Une géo-histoire nantaise revendiquée

Pour concevoir ces stations, le concepteur dit s’être appuyée sur l’identité même de Nantes, ville où le voyage, réel ou onirique, occupe une place centrale : du quai de la Fosse aux Anneaux de Buren, en passant par les Machines de l’île et la ligne verte du Voyage à Nantes.

Cette lecture fine du territoire, croisant architecture et paysage, est présentée comme le cœur de la démarche de l’agence. Le dessin des nouvelles stations a été développé en écho direct à la géométrie des aubettes historiques imaginées par l’architecte et urbaniste Jacques Dulieu.

Station Chantiers navals et Médiathèque : la baleine nantaise prend forme

Le parti pris esthétique s’appuie sur une référence assumée au monde marin. L’ossature des stations rappelle celle d’une baleine, clin d’œil à l’activité portuaire de la ville et aux Machines de l’île. Cette trame de nervures se décline à toutes les échelles, de l’infiniment grand à l’infiniment petit, et alterne pleins et creux pour ouvrir des fenêtres sur la ville. Elle apporte à l’ensemble une légèreté recherchée tout en abritant les voyageurs.

Conçue pour traverser le temps long comme les saisons, cette architecture s’adapte à tous les climats. La modularité de la structure permet d’absorber et de réfléchir la lumière au sol, créant un système d’ombrage transparent qui laisse l’intérieur lumineux tout en protégeant les usagers.

Une trame réglée au mètre près

Verticalement, les montants suivent un rythme régulier, avec un pas d’un mètre, pensé pour que les vitrages au fond des abris restent faciles à manipuler et à adapter aux accroches du mobilier.

Horizontalement, trois lignes structurent la station : une ligne haute pour la lisse du garde-corps, une ligne médiane pour les appuis ischiatiques, et une ligne basse pour les bancs.

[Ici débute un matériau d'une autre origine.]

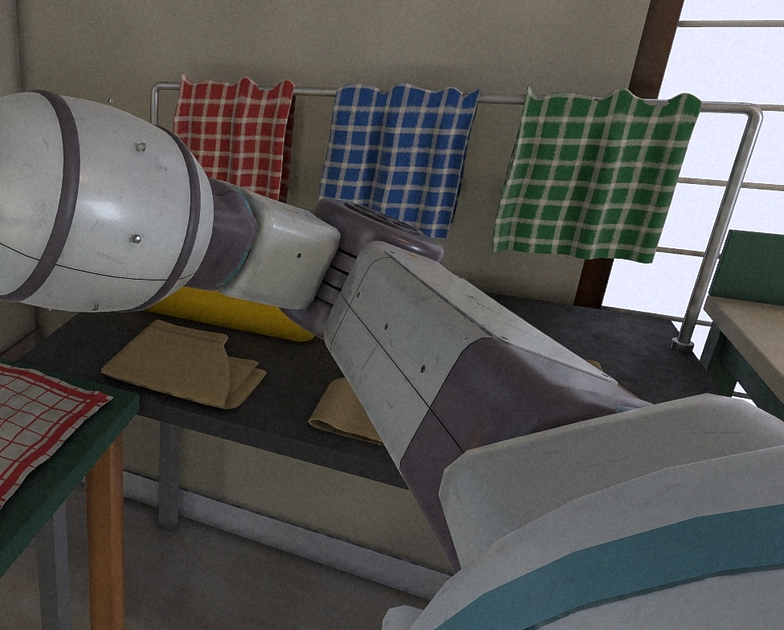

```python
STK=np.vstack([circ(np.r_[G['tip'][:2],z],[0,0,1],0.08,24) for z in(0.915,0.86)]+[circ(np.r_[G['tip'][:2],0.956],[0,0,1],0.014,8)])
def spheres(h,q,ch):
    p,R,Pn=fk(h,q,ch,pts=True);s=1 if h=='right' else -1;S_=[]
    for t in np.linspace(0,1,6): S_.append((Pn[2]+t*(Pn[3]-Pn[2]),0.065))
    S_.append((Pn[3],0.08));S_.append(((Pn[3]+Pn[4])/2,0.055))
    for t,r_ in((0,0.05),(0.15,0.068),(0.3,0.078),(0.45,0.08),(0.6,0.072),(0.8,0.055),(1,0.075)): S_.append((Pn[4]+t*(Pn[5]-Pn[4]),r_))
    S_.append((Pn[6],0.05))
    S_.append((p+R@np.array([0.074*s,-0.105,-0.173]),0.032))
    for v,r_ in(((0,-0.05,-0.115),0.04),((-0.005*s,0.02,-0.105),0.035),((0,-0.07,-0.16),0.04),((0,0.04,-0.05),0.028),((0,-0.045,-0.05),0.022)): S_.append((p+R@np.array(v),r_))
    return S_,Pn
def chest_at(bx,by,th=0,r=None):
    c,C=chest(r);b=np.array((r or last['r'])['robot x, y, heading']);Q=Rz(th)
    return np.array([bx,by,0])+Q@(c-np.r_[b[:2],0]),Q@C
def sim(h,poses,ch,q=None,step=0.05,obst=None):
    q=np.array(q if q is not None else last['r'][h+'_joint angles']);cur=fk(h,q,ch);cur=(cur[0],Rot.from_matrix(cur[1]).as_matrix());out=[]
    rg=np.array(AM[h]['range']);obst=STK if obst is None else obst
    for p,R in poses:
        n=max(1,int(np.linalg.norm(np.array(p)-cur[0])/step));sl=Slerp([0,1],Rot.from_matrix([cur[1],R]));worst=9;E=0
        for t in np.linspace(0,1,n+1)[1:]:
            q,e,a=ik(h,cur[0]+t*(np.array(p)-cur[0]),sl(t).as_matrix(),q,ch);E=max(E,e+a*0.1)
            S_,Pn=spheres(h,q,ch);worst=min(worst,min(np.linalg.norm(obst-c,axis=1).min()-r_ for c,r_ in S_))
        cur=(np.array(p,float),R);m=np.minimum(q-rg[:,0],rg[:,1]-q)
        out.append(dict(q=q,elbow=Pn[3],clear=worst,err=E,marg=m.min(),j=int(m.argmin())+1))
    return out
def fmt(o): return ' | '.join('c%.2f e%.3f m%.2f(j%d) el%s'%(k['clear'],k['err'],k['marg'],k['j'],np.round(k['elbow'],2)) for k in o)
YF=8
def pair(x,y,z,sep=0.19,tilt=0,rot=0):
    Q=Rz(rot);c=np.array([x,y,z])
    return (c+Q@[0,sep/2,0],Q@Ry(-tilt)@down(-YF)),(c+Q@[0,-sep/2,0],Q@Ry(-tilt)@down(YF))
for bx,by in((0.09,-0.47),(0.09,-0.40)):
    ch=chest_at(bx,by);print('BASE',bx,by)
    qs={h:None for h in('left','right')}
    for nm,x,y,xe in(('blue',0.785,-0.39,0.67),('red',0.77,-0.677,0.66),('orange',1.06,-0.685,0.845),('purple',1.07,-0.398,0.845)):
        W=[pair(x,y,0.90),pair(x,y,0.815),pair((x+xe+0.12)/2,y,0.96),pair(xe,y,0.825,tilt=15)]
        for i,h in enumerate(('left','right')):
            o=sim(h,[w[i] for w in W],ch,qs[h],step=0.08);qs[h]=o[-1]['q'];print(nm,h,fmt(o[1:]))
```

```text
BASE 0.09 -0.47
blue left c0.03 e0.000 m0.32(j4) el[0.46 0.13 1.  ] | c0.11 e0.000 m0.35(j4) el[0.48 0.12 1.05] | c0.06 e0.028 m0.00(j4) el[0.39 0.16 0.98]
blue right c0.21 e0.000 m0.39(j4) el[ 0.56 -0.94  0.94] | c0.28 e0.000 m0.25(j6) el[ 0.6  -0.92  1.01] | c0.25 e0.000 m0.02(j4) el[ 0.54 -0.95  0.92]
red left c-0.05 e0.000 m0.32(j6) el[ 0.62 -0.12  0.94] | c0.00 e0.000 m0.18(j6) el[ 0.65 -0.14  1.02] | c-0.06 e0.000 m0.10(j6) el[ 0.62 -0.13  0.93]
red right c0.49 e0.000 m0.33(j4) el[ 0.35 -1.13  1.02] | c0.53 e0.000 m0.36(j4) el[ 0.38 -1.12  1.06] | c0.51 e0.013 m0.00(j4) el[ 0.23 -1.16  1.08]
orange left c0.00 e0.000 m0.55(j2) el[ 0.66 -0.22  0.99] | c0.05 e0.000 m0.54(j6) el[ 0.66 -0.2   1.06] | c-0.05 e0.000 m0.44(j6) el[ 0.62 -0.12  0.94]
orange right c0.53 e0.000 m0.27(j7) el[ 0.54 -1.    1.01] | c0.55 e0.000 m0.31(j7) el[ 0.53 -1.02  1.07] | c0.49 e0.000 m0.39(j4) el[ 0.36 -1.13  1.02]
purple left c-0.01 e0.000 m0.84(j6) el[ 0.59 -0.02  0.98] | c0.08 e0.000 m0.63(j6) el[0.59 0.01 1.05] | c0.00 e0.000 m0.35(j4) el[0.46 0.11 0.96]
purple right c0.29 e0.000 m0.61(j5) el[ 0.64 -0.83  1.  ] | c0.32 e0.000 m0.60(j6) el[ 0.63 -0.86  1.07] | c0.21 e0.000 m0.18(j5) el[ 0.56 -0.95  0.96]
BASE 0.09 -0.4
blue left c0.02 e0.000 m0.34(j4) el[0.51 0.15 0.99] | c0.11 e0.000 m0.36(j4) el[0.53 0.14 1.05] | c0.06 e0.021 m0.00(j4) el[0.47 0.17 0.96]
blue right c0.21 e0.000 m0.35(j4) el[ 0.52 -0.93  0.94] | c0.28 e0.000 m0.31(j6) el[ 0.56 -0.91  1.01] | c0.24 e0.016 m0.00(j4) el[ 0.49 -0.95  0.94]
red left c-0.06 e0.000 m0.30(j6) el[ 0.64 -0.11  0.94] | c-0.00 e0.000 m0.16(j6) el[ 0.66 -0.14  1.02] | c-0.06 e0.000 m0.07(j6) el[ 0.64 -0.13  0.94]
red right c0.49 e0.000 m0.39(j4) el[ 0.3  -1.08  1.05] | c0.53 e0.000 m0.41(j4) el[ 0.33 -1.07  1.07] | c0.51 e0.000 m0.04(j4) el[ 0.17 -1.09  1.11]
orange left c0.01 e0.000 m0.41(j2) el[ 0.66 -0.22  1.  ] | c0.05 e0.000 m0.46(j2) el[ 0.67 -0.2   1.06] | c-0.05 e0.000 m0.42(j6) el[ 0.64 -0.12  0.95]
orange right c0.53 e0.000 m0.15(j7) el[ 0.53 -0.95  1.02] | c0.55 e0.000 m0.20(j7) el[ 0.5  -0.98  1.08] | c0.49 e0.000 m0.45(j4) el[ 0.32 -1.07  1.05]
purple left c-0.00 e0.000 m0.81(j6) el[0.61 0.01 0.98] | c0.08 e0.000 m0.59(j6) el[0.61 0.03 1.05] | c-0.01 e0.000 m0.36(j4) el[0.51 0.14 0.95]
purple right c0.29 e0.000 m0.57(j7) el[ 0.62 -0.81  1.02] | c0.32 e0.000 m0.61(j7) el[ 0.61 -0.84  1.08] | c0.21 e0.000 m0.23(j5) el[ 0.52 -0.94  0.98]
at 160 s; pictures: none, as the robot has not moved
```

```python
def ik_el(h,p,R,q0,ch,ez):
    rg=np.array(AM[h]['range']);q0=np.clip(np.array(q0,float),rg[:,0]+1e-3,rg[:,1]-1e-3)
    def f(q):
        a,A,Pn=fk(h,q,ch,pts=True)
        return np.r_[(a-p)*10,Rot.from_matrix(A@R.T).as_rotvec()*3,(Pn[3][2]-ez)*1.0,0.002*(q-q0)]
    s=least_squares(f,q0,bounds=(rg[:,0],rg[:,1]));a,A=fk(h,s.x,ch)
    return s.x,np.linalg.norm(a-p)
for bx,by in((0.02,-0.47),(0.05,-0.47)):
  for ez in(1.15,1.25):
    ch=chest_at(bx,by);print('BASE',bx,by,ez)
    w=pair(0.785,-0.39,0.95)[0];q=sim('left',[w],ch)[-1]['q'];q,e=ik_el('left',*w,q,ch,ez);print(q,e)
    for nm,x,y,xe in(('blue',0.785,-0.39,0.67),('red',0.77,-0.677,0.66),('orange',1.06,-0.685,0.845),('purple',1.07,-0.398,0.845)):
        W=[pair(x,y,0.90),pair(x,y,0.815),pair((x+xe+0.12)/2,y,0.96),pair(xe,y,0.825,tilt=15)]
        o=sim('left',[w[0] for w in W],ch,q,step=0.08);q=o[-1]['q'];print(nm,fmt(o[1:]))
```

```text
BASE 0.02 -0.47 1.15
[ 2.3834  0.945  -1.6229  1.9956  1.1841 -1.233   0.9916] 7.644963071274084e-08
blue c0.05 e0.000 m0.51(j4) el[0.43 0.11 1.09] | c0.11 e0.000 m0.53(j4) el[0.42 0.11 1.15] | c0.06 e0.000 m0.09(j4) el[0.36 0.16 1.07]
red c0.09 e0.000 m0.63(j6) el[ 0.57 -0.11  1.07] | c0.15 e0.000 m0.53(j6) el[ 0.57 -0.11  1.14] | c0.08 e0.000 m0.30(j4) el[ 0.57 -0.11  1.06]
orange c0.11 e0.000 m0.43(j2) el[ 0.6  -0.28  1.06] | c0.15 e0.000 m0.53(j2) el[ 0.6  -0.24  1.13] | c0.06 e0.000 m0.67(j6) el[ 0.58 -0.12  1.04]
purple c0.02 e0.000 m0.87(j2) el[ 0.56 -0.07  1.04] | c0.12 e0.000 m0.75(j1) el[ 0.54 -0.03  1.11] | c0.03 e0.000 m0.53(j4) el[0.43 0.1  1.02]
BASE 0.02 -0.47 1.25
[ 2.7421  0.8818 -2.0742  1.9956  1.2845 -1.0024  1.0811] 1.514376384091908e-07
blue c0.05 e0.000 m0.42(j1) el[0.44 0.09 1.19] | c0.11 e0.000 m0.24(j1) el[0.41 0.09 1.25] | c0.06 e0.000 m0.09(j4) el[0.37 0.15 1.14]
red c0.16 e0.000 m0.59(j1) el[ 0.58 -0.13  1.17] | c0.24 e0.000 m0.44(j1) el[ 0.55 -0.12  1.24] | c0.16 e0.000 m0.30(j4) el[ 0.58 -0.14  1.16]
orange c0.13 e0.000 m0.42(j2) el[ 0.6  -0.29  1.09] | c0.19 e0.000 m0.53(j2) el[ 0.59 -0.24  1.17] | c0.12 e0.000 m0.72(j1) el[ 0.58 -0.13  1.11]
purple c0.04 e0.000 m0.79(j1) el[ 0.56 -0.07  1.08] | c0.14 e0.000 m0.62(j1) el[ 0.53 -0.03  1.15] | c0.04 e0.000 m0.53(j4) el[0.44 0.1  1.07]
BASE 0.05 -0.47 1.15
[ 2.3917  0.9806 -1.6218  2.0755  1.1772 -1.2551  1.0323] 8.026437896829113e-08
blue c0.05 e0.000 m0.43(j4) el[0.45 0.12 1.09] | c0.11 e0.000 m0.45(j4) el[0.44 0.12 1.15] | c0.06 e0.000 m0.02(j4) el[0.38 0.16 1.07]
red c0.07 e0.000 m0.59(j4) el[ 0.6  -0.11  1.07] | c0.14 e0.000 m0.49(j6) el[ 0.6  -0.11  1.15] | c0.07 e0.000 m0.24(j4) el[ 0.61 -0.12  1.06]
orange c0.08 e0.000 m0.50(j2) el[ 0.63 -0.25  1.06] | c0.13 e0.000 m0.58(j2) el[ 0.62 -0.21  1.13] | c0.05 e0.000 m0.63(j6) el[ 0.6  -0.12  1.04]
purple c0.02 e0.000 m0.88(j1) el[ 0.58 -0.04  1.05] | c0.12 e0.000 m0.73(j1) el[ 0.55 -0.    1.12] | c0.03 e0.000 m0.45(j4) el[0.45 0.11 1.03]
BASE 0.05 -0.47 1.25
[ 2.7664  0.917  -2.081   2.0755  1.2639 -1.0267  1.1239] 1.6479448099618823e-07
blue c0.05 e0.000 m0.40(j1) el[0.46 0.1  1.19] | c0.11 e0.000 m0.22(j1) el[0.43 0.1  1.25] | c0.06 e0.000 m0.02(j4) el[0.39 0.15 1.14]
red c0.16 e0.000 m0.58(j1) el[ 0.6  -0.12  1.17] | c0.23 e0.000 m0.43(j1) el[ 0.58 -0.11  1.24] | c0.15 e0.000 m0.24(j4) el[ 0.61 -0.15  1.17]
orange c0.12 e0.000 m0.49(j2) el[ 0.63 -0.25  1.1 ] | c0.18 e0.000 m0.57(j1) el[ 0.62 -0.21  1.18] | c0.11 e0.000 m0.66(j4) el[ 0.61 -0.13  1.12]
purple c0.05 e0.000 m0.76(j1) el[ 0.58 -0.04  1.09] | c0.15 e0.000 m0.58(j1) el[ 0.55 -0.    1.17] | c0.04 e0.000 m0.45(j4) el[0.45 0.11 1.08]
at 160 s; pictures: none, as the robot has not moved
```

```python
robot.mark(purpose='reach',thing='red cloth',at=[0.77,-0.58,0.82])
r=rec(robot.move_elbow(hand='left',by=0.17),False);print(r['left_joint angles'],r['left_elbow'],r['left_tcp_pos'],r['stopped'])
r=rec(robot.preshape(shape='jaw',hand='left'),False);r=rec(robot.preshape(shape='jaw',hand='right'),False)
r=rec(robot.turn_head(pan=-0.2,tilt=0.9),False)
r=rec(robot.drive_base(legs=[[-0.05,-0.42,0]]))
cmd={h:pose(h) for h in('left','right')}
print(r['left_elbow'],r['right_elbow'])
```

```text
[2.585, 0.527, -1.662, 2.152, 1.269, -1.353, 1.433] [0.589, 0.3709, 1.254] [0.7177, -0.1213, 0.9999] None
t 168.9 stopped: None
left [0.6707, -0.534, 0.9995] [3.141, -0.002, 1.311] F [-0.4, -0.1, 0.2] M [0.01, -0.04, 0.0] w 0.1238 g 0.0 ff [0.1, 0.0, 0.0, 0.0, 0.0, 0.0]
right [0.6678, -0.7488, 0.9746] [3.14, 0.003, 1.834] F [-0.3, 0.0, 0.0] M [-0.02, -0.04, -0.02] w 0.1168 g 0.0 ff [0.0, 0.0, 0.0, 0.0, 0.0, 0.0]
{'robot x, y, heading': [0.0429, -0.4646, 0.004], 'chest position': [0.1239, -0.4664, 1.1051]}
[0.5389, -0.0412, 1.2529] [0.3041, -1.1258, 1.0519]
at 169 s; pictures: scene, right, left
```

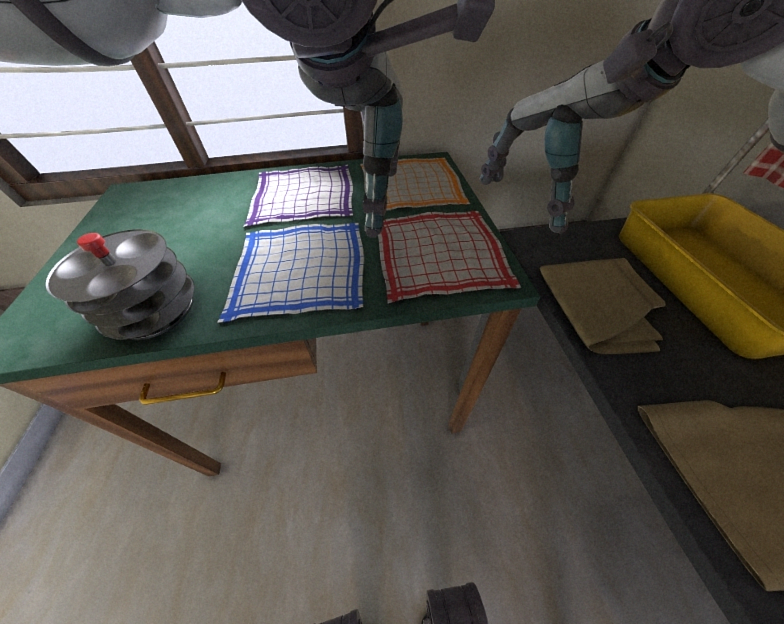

Le mobilier s’accroche directement sur les montants du garde-corps, de manière invisible, dans le prolongement de l’ossature.

Un dialogue entre intérieur et extérieur

Un jeu de contrastes s’installe entre l’ossature de la station et sa peau. À l’intérieur, une double peau associe verre transparent et ombrière, pour se protéger des fortes chaleurs tout en laissant filtrer la lumière ; les retours latéraux enveloppent les voyageurs. À l’extérieur, la peau en verre glisse sur la structure, à l’image de la mer sur la coque d’un navire.

Le travail sur la forme se décline en trois axes. Les potelets adoptent une forme arrondie et adoucie en partie haute, avec une rainure sculptée qui crée un jeu d’ombre le jour et intègre un éclairage vert la nuit, à l’entrée des stations. L’expérience du voyageur est pensée comme une architecture domestique : les assises généreuses se prolongent en tablette, permettant de poser un sac, de s’appuyer, de discuter ou de recharger son téléphone en attendant la rame.

Aluminium et teintes chaudes

Côté matériaux, l’aluminium de la structure reçoit une finition gris clair métallisée, à la surface légèrement scintillante selon la luminosité. L’ombrière adopte quant à elle une teinte chaude, proche des terres de Sienne et d’ombre, qui renforce la dimension protectrice de l’ensemble. Cette alternance de clair et de brun évoque l’imaginaire du grand voyage tout en installant une écriture domestique. Une manière, pour l’agence de design, de reprendre ce que Jacques Dulieu avait initié avec les aubettes historiques : faire signal dans la ville, tout en offrant l’échelle d’une protection intime.